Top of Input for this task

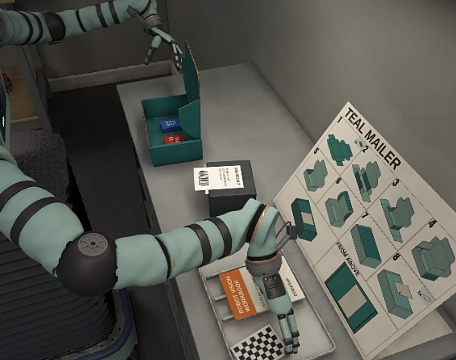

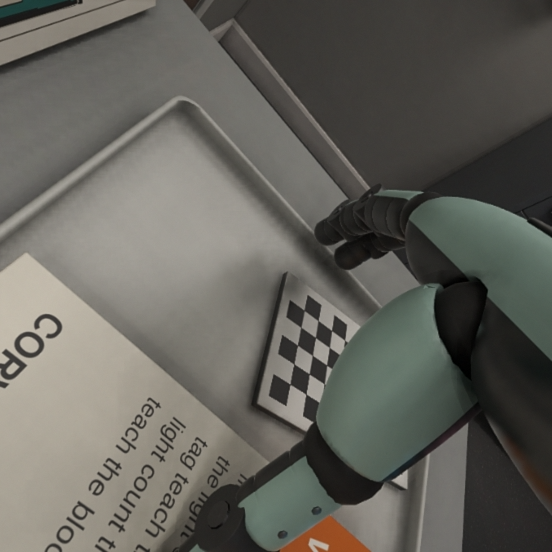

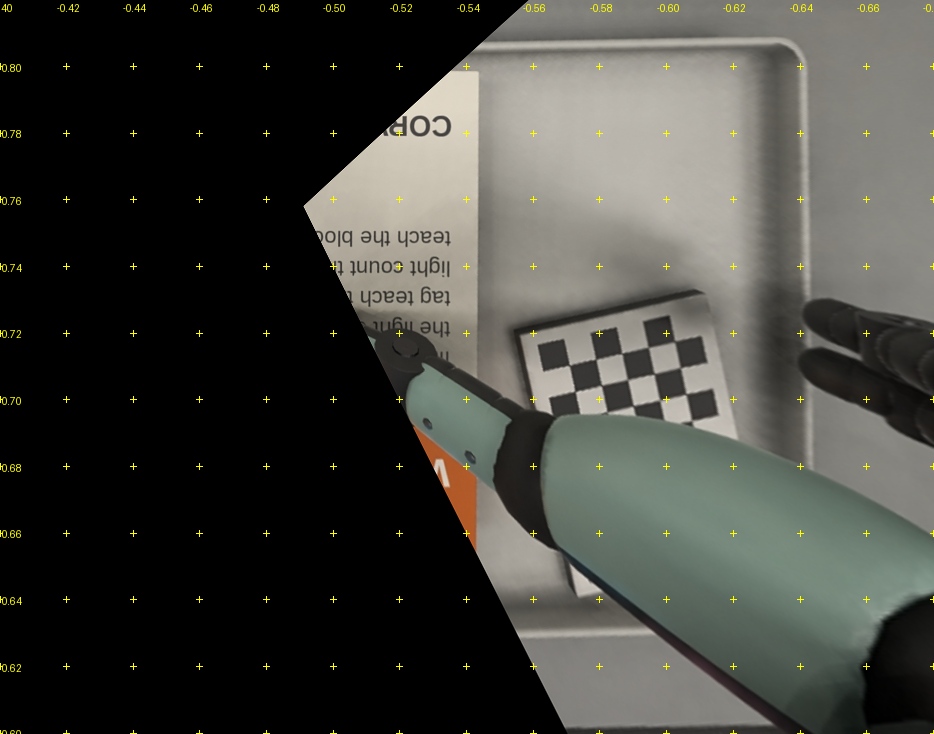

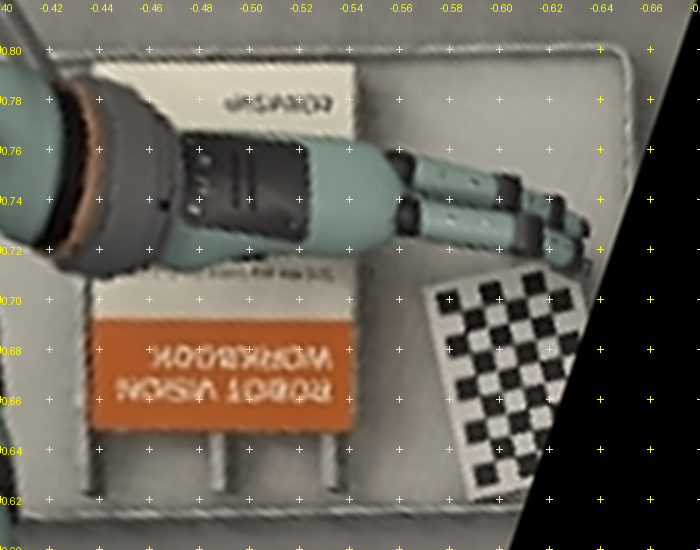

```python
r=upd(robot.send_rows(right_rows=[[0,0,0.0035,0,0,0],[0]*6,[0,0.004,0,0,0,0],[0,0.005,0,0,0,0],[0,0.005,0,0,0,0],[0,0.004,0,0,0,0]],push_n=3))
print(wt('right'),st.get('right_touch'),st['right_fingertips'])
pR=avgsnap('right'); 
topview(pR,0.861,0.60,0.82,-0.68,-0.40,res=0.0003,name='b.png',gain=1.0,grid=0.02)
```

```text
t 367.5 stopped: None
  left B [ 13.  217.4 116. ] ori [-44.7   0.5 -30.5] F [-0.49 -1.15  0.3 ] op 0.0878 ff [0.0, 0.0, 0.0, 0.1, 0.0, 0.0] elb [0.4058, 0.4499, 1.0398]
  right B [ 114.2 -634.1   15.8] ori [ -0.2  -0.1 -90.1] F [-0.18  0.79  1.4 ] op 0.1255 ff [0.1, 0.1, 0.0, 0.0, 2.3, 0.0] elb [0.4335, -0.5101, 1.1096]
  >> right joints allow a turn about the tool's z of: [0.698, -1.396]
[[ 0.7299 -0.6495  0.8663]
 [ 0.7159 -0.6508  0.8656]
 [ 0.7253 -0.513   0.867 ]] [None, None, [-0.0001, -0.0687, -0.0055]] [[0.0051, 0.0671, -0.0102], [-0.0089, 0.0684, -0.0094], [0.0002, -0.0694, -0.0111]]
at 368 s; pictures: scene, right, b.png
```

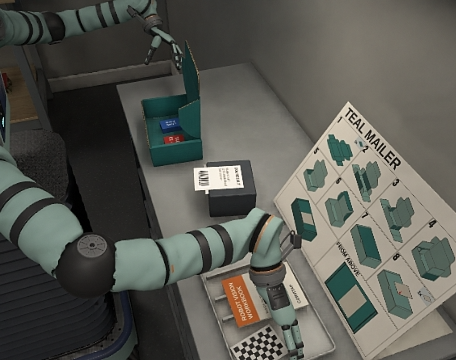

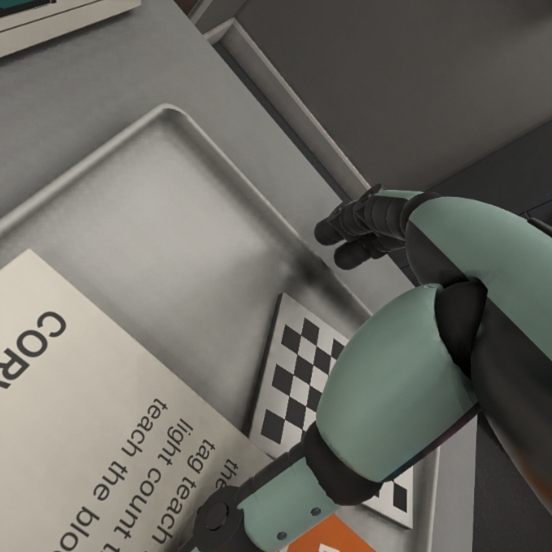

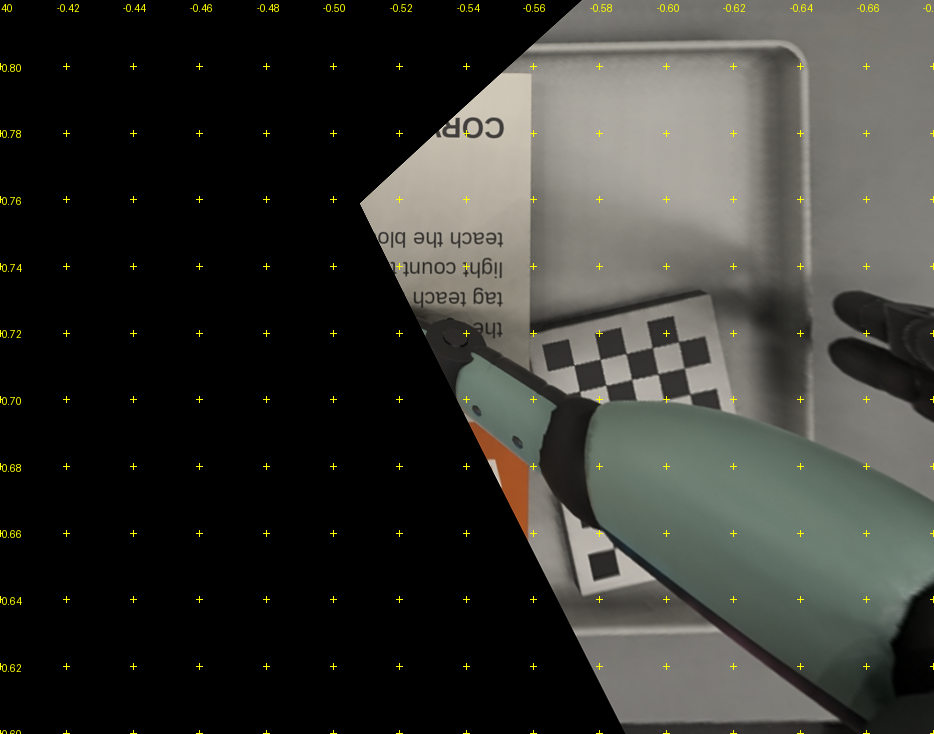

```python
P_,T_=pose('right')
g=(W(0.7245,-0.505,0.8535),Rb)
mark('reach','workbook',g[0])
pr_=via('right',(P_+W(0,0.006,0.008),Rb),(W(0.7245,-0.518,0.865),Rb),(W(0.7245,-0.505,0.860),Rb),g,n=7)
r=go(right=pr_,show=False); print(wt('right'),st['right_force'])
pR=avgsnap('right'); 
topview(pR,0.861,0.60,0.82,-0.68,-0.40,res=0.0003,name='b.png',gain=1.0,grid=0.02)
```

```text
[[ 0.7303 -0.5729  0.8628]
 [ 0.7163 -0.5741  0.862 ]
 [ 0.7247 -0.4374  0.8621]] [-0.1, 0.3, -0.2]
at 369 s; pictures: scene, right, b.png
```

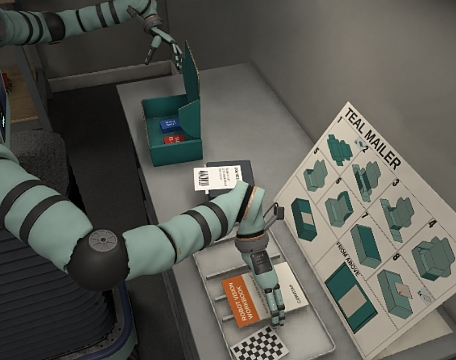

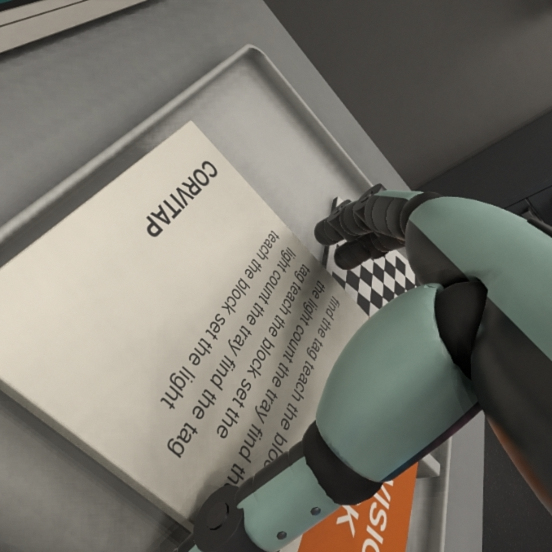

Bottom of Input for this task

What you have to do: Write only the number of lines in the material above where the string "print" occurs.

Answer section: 2